Even the best private sector banks in the world are struggling with this disruption. This is because banks are designed to be conservative and risk averse with cultures that are unsuited to rapid change and unable to attract the best technological talent. In India the challenge is profoundly greater because our public sector banks are facing an existential crisis of weak balance sheets and huge non performing assets and are hamstrung by the limitations of government ownership. Their only shield which is regulation is also coming down as the RBI is permitting the entry of new competitors. The risk for our public sector banks is that they become sitting ducks as new competitors nibble away at their best customers and most lucrative part of their business leaving them with a declining and low margin portfolio. This could severely cripple the government’s priority sector lending ability and the nation’s development.

However banks should not be underestimated. Banks’ greatest strength is their customer franchise and hardwon reputation for trustworthiness and stability. Banks also have considerable expertise in regulatory compliance and risk management. Finally, banks have capital. They have the capacity to invest and the staying power to weather intense competition.

It turns out that fintech startups and banks have exactly complimentary strengths. These new breed of companies are entrepreneurial, nimble and can attract the smartest minds but they have a voracious appetite for capital as they grow, they have yet to build strong brands based on trust, and they lack a sophisticated understanding of regulatory compliance and risk management. Therefore the most promising future scenario is partnerships and coopetition between the new disruptors and incumbent banks.
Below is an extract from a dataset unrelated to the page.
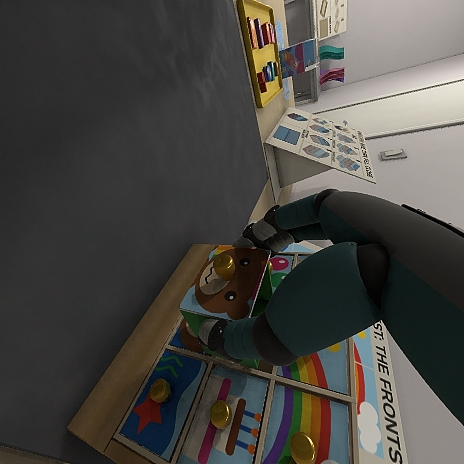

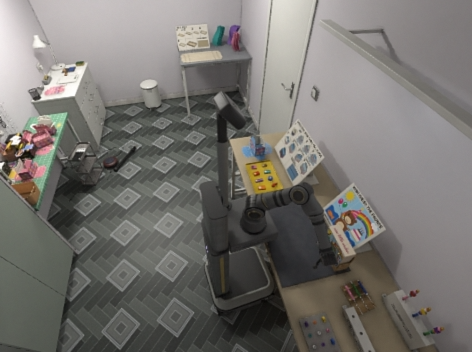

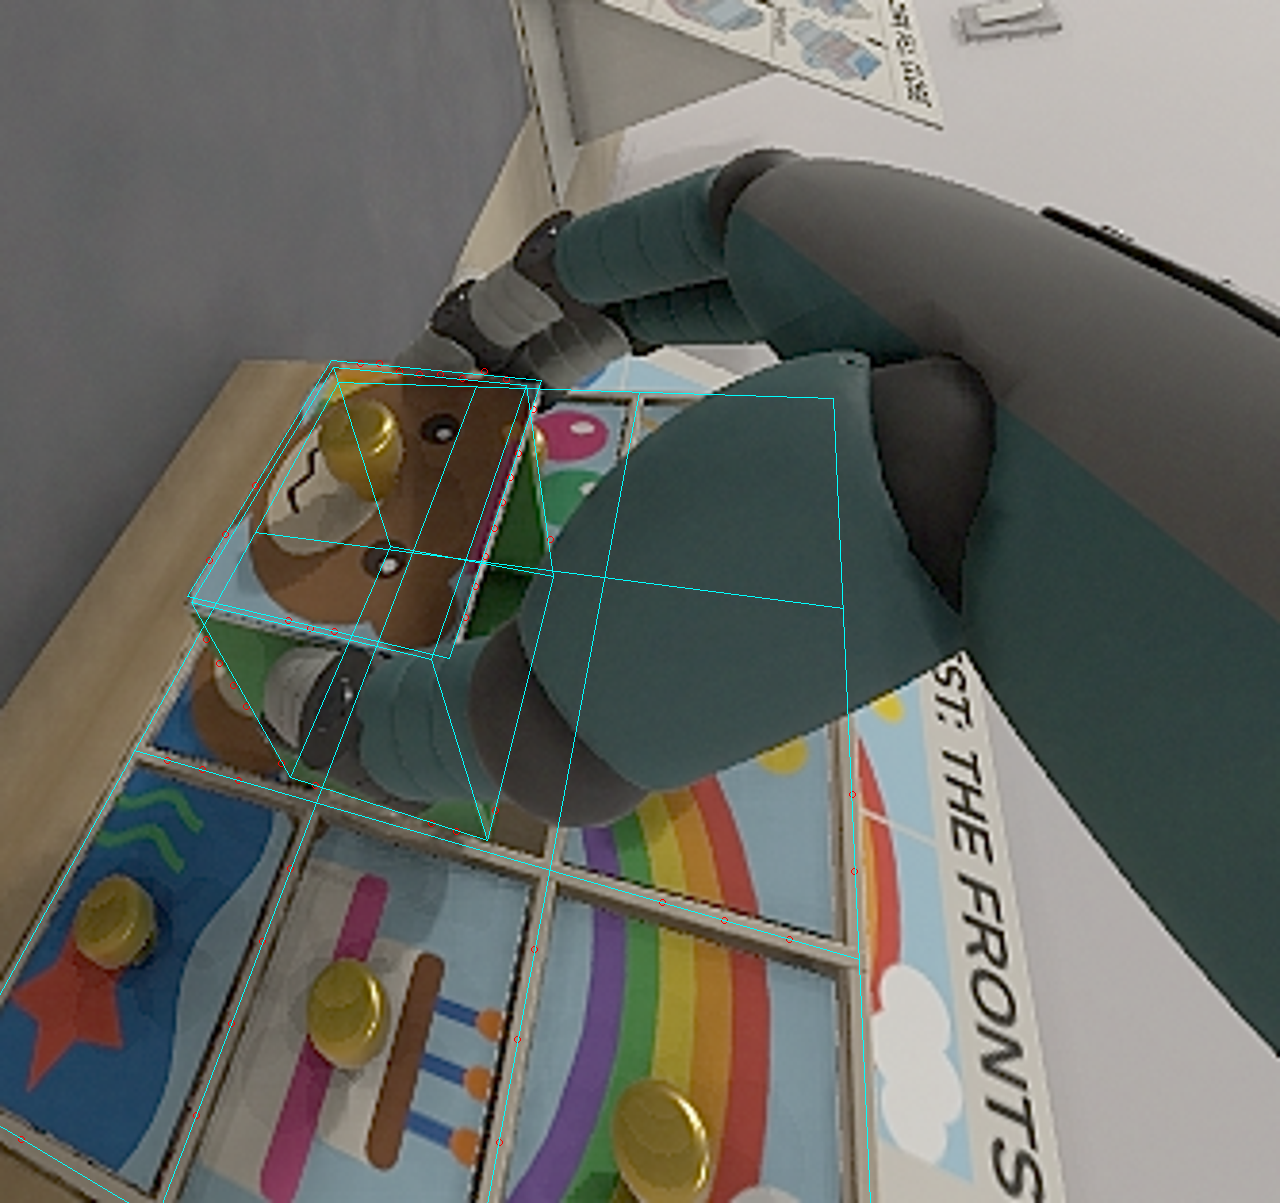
There are two broad responses to the new threat of disruption in the industry today. One response is to shut ones eyes and hope the threat goes away or at least materializes on some one else’s watch. The second is to blindly mimic what the startups are doing; witness the number of banks who are offering mobile wallets, mobile apps, building concept digital branches and so on. The latter are necessary learning experiments but far from sufficient. What might be more successful is a more disciplined three-pronged approach. First, use technology to radically simplify the customer experience. Think Uber or Amazon and use them as benchmarks for simplicity. Second, get teams to work on radically simplifying and speeding up internal processes. Think about a 95% reduction in the time to approve a loan or open a new account. When it comes to new business models, it is hard to predict what or who will succeed and the best approach might be corporate venturing rather than in-house innovation where banks get into strategic partnerships sometimes cemented by equity investments in promising startups thereby creating valuable options for the future.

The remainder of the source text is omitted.